Extracting web content using Tavily

Efficiently extracting content from web pages is crucial for AI-powered applications. Tavily provides two main approaches to content extraction, each suited for different use cases.

1. One-step extraction: directly retrieve raw_content

You can extract web content by enabling include_raw_content = true when making a Tavily Search API call. This allows you to retrieve both search results and extracted content in a single step.
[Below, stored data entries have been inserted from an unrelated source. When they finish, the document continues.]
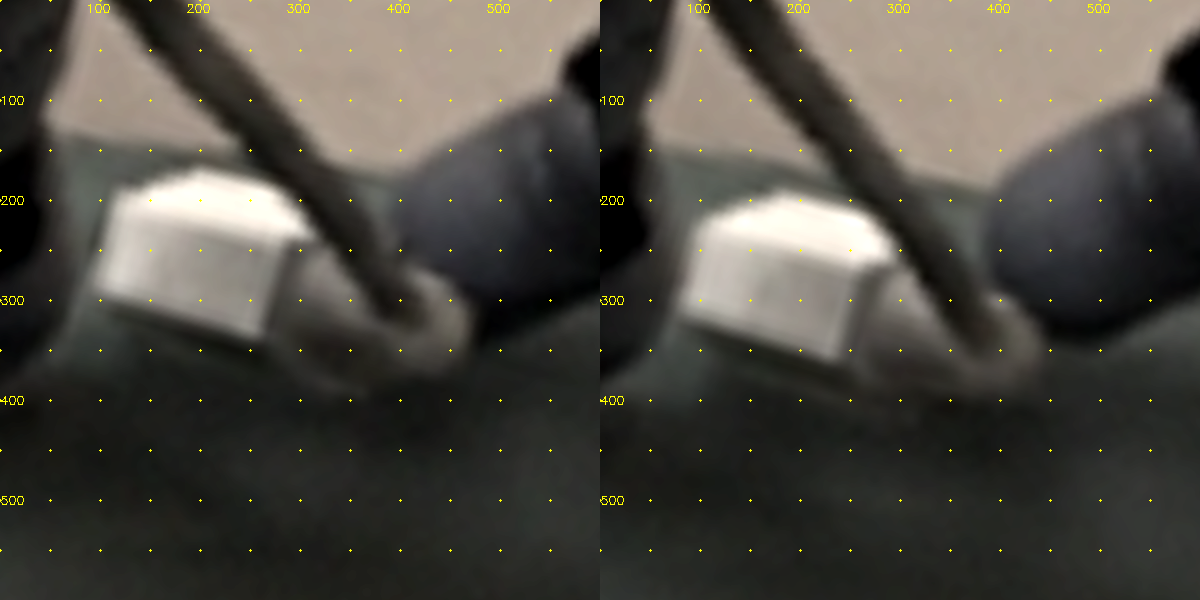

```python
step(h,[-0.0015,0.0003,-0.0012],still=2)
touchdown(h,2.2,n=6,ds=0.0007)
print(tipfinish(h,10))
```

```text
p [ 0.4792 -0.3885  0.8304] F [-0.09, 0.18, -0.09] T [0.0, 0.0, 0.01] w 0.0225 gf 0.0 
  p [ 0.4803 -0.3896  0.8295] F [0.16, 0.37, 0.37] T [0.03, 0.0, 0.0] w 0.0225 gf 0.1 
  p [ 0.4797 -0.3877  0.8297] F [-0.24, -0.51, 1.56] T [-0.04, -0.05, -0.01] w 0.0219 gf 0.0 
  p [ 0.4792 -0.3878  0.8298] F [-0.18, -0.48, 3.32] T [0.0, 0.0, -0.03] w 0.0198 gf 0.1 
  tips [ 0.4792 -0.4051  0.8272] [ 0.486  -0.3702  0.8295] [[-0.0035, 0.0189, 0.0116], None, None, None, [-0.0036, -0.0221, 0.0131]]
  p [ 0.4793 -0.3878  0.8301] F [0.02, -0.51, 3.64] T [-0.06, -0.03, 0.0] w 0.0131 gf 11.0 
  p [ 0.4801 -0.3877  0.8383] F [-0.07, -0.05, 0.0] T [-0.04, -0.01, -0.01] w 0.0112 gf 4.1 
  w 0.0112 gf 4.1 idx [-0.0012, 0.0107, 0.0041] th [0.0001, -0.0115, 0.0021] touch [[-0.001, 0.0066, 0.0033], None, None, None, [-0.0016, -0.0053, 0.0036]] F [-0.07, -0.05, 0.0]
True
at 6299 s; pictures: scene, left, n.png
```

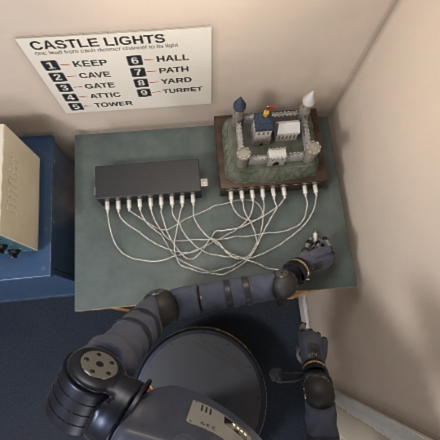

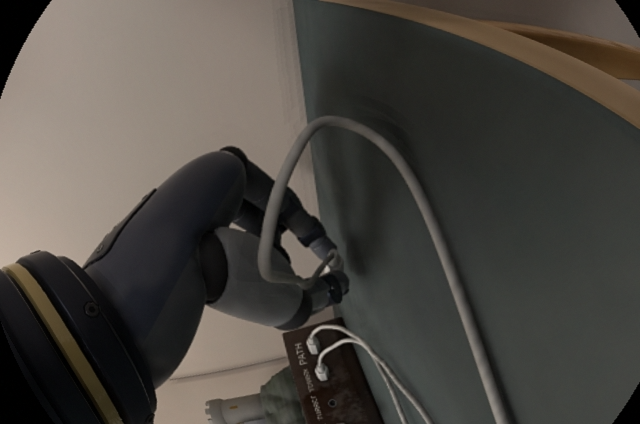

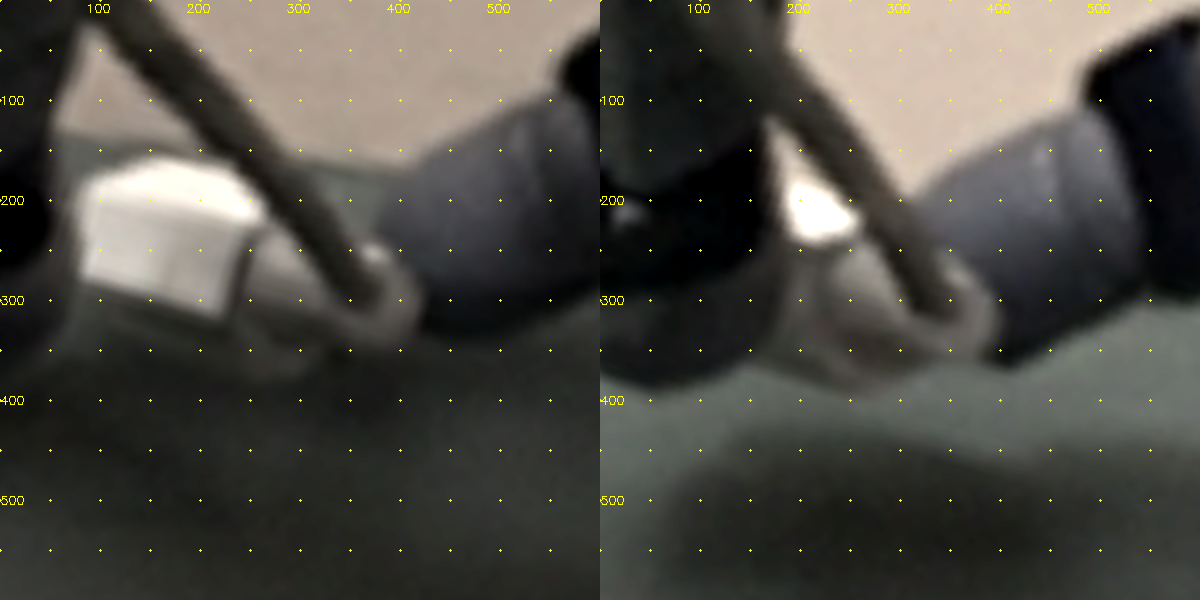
However, this can increase latency because you may extract raw content from sources that are not relevant in the first place. It’s recommended to split the process into two steps: running multiple sub-queries to expand the pool of sources, then curating the most relevant documents based on content snippets or source scores. By extracting raw content from the most relevant sources, you get high-quality RAG documents.

2. Two-step process: search, then extract

For better accuracy and customization, we recommend a two-step process:

Use the Tavily Search API to retrieve relevant web pages, which output URLs.

Step 2: Extract

Use the Tavily Extract API to fetch the full content from the most relevant URLs.

Example:

import asyncio
from tavily import AsyncTavilyClient

tavily_client = AsyncTavilyClient(api_key="tvly-YOUR_API_KEY")

async def fetch_and_extract():
   # Define the queries with search_depth and max_results inside the query dictionary
   queries = [
       {"query": "AI applications in healthcare", "search_depth": "advanced", "max_results": 10},
       {"query": "ethical implications of AI in healthcare", "search_depth": "advanced", "max_results": 10},
       {"query": "latest trends in machine learning healthcare applications", "search_depth": "advanced",
        "max_results": 10},
       {"query": "AI and healthcare regulatory challenges", "search_depth": "advanced", "max_results": 10}
   ]

   # Perform the search queries concurrently, passing the entire query dictionary
   responses = await asyncio.gather(*[tavily_client.search(**q) for q in queries])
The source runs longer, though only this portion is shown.